It wasn't too long ago we were waiting for James Michael McAdoo to emerge as a top-five NBA draft pick.
Instead, fast-forward a few years, and we're waiting to see whether or not he'll stick with the Golden State Warriors on a partially guaranteed one-year deal after nobody picked him in the 2014 draft.
How'd that happen? This kid was can't-miss as a McDonald's All-American out of high school.
As a freshman at North Carolina, he teased us with flashes of mesmerizing athleticism and eye-opening versatility.
At the time, McAdoo was set up perfectly in position to play to his strengths while surrounded by stars at every position—Kendall Marshall at the point, Reggie Bullock and Harrison Barnes on the wings, John Henson at the 4 and Tyler Zeller at the 5.
And McAdoo's strengths haven't changed—they center around his ability to make plays without the ball in his hands.
His role and responsibilities were clear his freshman year, and they didn't require much decision-making or ball skills, given how little he was featured in such a stacked lineup.
But then summer 2012 hit, and Barnes, Marshall, Henson and Zeller all went pro.
Not McAdoo, who stuck around for a featured role as a sophomore. And that's when it all went wrong.
With extra touches in the offense and plays designed for him to create, McAdoo has struggled mightily with decision-making, shot selection and efficiency overall. Despite his 6'9" size and wide-receiver-like athleticism, he shot just 44.5 percent from the floor as a sophomore and 45.8 percent as a junior.

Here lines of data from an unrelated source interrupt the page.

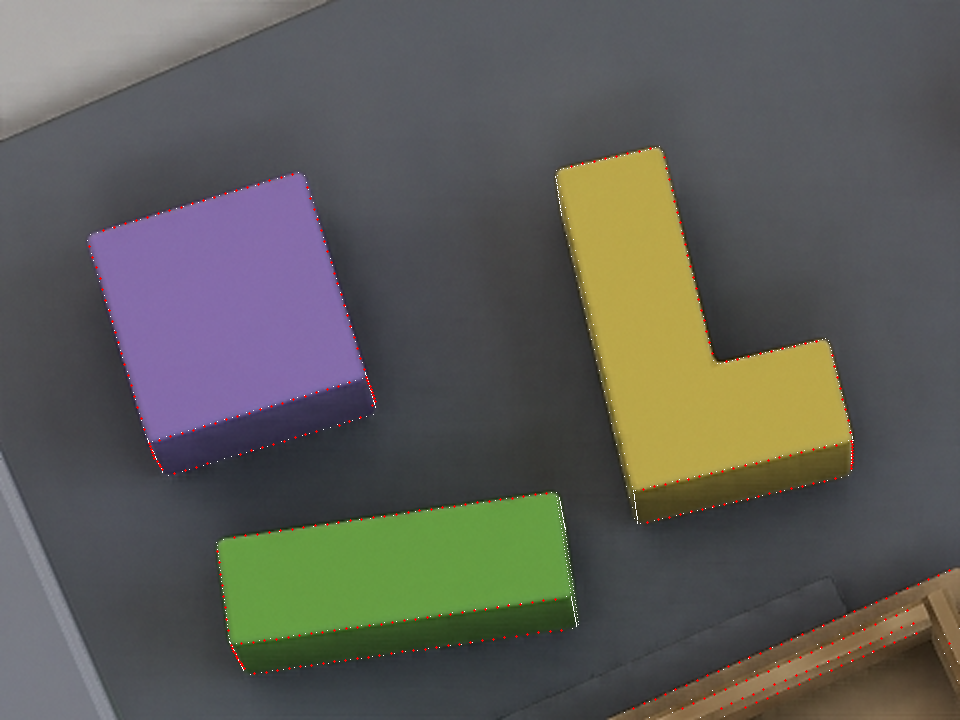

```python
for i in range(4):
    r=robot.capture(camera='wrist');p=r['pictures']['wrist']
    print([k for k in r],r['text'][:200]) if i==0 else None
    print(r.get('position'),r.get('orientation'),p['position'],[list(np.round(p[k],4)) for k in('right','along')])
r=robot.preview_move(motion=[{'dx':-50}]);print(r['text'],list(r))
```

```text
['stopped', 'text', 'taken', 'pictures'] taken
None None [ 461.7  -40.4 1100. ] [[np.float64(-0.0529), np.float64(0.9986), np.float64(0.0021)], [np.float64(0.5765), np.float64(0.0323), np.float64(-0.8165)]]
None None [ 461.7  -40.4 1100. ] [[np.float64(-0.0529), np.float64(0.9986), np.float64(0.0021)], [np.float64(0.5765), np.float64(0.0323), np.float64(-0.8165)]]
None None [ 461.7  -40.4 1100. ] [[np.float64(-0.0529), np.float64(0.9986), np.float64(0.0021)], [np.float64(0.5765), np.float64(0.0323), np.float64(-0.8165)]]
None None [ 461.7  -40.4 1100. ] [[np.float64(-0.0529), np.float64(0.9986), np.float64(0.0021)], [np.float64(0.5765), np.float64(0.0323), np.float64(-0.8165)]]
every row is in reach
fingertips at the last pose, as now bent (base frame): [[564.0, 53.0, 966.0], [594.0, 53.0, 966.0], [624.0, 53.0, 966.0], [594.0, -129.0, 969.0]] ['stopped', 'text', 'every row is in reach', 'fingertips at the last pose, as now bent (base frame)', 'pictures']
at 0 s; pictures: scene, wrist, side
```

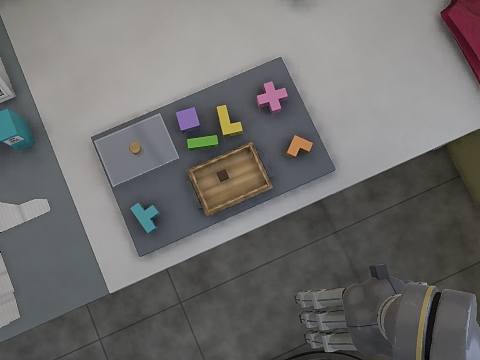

Instead of praising his increased scoring output (14.4 points per game in 2012-13, 14.2 in 2013-14), scouts have questioned his limitations and future outlook.
McAdoo didn't hit one three-pointer in three years at North Carolina, where he shot below 58 percent from the stripe over his last two. In 2013-14, he made just 21.6 percent of his total jump shots, per Derek Bodner of DraftExpress.
While there was likely hope he could develop into a small or combo forward, his inconsistent jumper, lack of range and limited off-the-dribble game pretty much kills that thought.
Without the necessary skills to play the wing, McAdoo projects more as a power forward in the NBA. Only he averaged just 6.8 boards and shot just 55 percent around the rim, per Dylan Burkhardt of ShotAnalytics.com, last season.
McAdoo struggles playing through and finishing after contact, a bad sign for a forward who isn't much of a threat from outside.
Just like that, McAdoo's pre-NBA label, which used to read "versatile," has gotten flipped upside and now says "tweener" in bold font.
And it destroyed his NBA draft stock.
However, it's not over for McAdoo.
ProBasketballTalk's Dan Feldman notes how, with only 13 players under guaranteed contracts in Golden State, McAdoo will have a real chance to make this roster.
And there's no denying McAdoo's natural talent—he just has to figure out how to channel it into NBA activity.
It will more than likely have to come in a role that keeps him off the ball, where he can finish plays as a cutter, slasher, weapon on the break and cleanup man around the rim. That's McAdoo's bread and butter and what he's capable of bringing to Golden State—catching-and-scoring in the lane, tipping in misses, sneaking backdoor for an alley-oop.
You want McAdoo reacting with his legs and his athleticism off the ball—not thinking while it's still in his hands.
“Right now I am excited about fulfilling my dream to play in the NBA and do what I have to do to take that next step,” McAdoo said via Andrew Carter of the NewsObserver.com following his decision to enter the draft after his junior year.
The next step for McAdoo is finding a way to stick. And despite all his flaws and holes, he'll have a darn good opportunity in Golden State.
If McAdoo can sell the Warriors on his energy and activity—a guy who makes things happen without needing his number called—there's a chance he can carve out a niche for himself as a spark plug up front.